Edited by Rabbi Jacob J. Schacter, senior scholar at YU’s Center for the Jewish Future, and Rabbi Zev Eleff, chief academic officer at the Hebrew Theological College in Skokie, Ill., the book features contributions by a wide array of Orthodox scholars, and two non-Orthodox ones: Arnold Eisen, chancellor of the Conservative movement’s Jewish Theological Seminary, and Rabbi David Ellenson, chancellor emeritus of the Reform movement’s Hebrew Union College-Jewish Institute of Religion; and a non-Jewish scholar, John Sexton, president of New York University.

Topics — centering around the themes of leadership, community and education — range from “Paradigms of Leadership” to “A Talmudic Meditation on Individual and Community,” weaving in the references to Adams, the wartime seders and the Jewish laws surrounding mourning.
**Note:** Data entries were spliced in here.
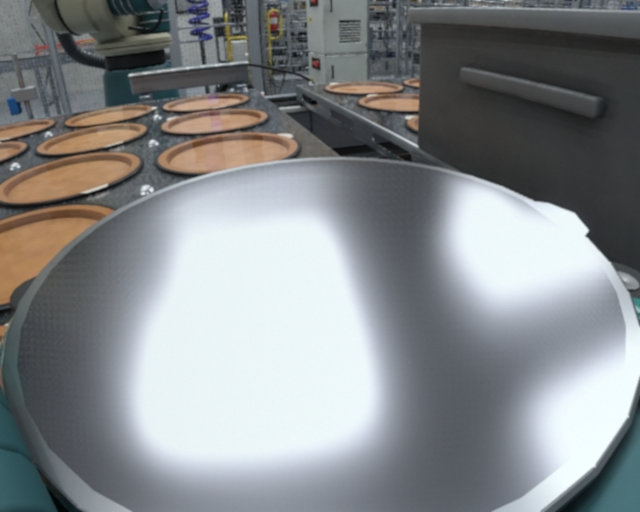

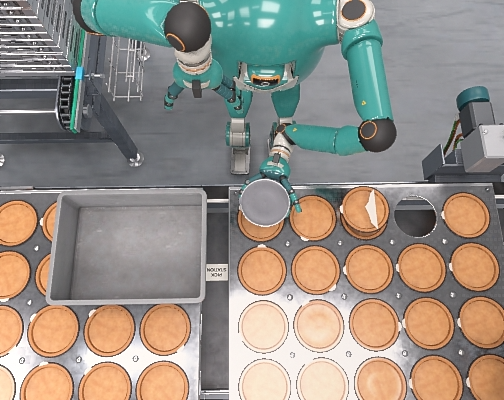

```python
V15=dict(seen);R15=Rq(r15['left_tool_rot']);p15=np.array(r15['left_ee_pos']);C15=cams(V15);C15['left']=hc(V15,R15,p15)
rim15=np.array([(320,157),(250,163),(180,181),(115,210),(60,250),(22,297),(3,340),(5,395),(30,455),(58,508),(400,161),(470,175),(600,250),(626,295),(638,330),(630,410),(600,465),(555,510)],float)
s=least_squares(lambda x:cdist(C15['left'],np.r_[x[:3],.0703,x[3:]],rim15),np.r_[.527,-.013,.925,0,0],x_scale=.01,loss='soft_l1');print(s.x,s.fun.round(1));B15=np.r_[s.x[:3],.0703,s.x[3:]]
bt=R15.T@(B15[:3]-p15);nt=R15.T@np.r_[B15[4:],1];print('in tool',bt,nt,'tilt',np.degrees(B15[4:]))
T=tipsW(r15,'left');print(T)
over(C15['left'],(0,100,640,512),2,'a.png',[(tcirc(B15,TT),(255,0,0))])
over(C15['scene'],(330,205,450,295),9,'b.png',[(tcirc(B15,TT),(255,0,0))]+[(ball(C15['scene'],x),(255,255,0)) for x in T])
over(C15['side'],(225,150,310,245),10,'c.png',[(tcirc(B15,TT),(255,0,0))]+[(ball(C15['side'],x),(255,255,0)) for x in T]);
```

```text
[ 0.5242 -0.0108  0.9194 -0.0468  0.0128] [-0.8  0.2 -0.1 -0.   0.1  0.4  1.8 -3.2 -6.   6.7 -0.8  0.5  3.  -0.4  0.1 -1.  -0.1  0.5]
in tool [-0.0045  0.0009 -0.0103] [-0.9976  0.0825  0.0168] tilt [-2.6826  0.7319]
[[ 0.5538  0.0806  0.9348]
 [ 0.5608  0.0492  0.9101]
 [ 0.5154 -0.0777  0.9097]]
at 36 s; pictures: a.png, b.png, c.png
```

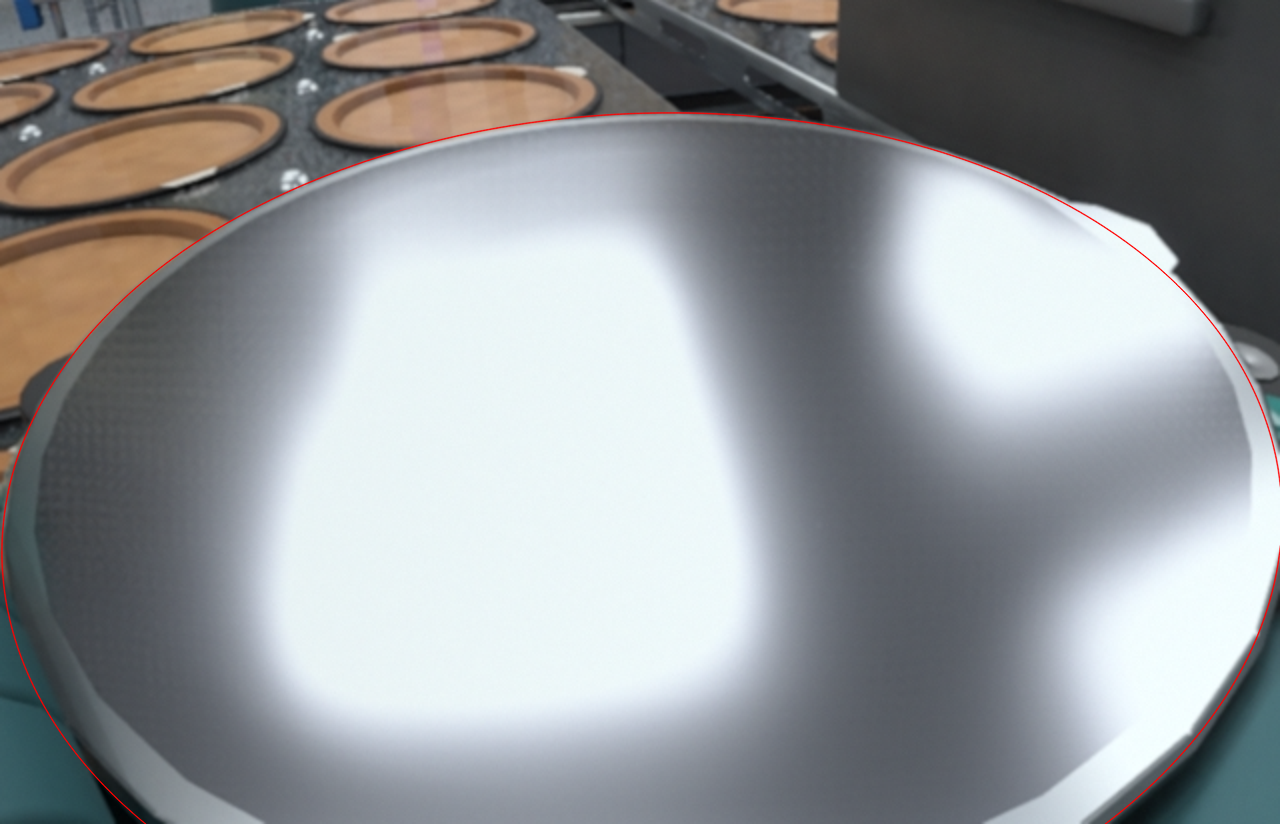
Rabbi Schacter called the book “a lasting way to show appreciation” for Joel’s accomplishments “in a thoughtful and sophisticated manner. I appreciate the lasting power of the printed word.” The rabbi noted that Joel contributed a great deal to the school and the wider Jewish community.

“It was a natural fit for us to publish such a work in Richard Joel’s honor,” said Yehudit Jessica Singer, marketing manager of Maggid Books. “We also had the honor of publishing two festschrifts in honor of former Lord Rabbi Jonathan Sacks” of England.

The book “reflects very strongly both YU’s core Torah u Mada [Torah and secular knowledge] belief and what Maggid Books is trying to bring to the Jewish world,” Singer said — “publications that fuse serious Torah knowledge and commitment with academic scholarship.”

Joel called the book “unbelievably meaningful.” He said he considered the festschrift “a wonderful academic tradition.”

Joel served as an assistant district attorney, professor of law at YU’s Cardozo School of Law, and president of Hillel: The Foundation for Jewish Campus Life, before coming to YU.

“I had no idea who was contributing to the festschrift,” he said in an email interview. “The contents of this volume could certainly constitute a curriculum for some of the classes I am offering in leadership and Jewish thought.”